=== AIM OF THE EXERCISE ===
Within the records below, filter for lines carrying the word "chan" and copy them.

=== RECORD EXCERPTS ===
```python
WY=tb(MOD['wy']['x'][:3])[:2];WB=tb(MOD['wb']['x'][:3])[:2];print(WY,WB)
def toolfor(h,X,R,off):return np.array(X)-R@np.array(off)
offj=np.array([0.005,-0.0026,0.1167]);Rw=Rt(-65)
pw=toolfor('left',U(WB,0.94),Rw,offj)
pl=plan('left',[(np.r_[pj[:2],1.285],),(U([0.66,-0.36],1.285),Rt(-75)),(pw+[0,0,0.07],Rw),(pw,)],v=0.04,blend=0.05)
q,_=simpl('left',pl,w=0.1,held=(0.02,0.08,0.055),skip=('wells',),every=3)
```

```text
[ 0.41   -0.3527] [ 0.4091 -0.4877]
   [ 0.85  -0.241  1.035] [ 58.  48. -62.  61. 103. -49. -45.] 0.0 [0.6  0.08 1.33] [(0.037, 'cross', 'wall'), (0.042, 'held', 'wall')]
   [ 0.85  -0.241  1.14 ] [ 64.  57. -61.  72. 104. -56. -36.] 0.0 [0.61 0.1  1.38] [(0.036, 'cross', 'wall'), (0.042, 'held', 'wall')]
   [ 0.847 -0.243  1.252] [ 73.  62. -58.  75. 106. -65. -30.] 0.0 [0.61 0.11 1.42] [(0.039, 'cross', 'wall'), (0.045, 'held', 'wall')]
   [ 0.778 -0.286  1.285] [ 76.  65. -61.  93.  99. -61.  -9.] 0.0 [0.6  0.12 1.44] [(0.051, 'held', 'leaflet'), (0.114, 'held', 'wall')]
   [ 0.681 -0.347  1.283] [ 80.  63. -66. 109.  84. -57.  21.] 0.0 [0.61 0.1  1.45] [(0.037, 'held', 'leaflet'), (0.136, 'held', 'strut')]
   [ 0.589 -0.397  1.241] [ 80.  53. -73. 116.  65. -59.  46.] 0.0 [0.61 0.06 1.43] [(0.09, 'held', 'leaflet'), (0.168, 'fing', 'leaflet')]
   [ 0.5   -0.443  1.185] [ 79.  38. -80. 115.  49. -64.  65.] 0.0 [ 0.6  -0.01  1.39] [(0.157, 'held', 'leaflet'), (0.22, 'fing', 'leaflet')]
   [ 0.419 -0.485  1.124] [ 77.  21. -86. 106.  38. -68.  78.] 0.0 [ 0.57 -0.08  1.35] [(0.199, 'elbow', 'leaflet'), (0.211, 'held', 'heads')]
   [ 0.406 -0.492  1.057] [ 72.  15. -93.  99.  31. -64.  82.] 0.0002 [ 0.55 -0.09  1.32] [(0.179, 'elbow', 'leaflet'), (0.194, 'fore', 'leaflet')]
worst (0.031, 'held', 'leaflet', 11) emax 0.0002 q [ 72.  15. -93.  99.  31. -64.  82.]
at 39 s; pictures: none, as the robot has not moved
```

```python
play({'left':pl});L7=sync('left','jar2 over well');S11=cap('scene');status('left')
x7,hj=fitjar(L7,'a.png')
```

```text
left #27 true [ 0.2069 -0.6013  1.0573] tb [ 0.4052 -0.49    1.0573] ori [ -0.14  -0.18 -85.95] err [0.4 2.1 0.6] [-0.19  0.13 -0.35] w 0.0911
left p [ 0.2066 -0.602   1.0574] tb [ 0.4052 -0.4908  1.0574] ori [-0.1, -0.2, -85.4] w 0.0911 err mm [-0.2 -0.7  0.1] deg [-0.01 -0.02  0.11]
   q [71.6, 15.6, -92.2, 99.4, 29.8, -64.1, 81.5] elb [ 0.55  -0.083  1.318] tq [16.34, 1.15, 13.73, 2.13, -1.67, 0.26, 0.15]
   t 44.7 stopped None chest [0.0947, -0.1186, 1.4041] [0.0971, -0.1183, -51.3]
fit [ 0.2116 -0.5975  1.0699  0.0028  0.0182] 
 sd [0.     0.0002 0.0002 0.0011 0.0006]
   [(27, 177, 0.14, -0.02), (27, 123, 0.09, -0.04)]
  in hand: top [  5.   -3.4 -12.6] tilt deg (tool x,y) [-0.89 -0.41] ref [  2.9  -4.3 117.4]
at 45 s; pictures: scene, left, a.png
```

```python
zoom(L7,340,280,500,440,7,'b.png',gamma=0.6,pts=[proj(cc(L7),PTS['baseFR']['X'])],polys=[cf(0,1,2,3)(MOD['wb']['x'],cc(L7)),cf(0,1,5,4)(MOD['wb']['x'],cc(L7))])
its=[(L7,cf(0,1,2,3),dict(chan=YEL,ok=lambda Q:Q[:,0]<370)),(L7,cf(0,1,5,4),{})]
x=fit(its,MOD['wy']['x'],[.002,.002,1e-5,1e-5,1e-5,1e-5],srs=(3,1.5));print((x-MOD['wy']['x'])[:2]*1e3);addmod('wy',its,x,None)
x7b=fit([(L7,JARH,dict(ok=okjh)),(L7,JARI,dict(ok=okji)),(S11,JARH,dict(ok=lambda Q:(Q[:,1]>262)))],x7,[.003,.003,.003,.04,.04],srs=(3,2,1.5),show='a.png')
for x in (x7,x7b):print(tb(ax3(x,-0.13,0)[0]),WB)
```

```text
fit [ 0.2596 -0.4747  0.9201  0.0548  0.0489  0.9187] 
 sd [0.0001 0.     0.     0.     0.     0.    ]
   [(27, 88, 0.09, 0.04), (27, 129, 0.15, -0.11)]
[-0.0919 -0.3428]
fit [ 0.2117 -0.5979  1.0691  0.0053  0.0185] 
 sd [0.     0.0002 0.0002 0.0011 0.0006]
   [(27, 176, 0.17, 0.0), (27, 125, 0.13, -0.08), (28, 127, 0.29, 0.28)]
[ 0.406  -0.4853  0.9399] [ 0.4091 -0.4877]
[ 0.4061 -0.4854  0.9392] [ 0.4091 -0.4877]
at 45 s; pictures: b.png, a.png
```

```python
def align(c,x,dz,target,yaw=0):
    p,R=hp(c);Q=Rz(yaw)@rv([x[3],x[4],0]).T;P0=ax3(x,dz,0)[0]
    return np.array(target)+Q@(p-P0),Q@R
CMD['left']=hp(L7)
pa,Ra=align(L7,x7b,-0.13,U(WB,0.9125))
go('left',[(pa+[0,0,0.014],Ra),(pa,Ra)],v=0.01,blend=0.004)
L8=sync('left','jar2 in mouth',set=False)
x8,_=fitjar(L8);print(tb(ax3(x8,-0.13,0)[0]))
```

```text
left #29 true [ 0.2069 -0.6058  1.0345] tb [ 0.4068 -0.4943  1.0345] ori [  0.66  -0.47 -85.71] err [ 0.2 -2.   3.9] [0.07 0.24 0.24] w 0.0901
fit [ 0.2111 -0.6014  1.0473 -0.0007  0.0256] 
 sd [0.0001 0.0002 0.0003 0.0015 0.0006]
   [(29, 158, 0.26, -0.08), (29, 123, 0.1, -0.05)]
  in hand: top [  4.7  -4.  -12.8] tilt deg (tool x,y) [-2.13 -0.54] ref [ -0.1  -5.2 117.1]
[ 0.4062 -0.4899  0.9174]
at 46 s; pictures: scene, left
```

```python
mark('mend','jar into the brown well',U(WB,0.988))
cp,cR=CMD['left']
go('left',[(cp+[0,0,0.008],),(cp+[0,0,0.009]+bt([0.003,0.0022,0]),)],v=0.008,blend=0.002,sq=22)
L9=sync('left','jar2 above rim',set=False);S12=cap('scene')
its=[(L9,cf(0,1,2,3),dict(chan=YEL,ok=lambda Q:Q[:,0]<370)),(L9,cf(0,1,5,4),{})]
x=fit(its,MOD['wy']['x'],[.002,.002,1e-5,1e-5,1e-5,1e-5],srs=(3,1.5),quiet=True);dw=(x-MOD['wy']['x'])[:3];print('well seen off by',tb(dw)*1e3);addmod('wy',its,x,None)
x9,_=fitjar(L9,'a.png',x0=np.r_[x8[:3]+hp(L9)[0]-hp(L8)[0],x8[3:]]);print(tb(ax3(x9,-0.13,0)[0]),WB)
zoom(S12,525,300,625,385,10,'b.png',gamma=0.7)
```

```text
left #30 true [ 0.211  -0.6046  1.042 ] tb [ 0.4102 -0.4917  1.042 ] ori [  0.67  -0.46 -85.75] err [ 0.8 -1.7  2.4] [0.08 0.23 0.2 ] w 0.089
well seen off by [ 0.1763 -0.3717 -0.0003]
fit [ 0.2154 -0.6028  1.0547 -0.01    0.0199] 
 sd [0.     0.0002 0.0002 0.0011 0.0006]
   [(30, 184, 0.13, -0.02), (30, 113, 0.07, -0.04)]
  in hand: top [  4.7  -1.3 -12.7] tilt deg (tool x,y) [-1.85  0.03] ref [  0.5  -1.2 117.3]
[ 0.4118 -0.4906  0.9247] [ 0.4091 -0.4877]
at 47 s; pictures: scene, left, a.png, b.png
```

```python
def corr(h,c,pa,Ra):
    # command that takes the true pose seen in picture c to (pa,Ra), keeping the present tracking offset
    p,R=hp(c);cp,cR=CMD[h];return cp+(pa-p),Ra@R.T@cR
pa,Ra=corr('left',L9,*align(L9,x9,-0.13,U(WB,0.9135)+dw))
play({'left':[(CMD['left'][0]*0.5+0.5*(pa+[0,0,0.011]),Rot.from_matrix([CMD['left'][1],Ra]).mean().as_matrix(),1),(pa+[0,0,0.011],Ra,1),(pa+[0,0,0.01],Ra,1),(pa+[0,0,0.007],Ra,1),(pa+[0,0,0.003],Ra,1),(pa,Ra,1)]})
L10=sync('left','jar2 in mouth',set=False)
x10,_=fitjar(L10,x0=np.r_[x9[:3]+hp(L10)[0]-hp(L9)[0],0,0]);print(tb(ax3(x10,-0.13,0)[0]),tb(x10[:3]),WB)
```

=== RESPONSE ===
its=[(L7,cf(0,1,2,3),dict(chan=YEL,ok=lambda Q:Q[:,0]<370)),(L7,cf(0,1,5,4),{})]
its=[(L9,cf(0,1,2,3),dict(chan=YEL,ok=lambda Q:Q[:,0]<370)),(L9,cf(0,1,5,4),{})]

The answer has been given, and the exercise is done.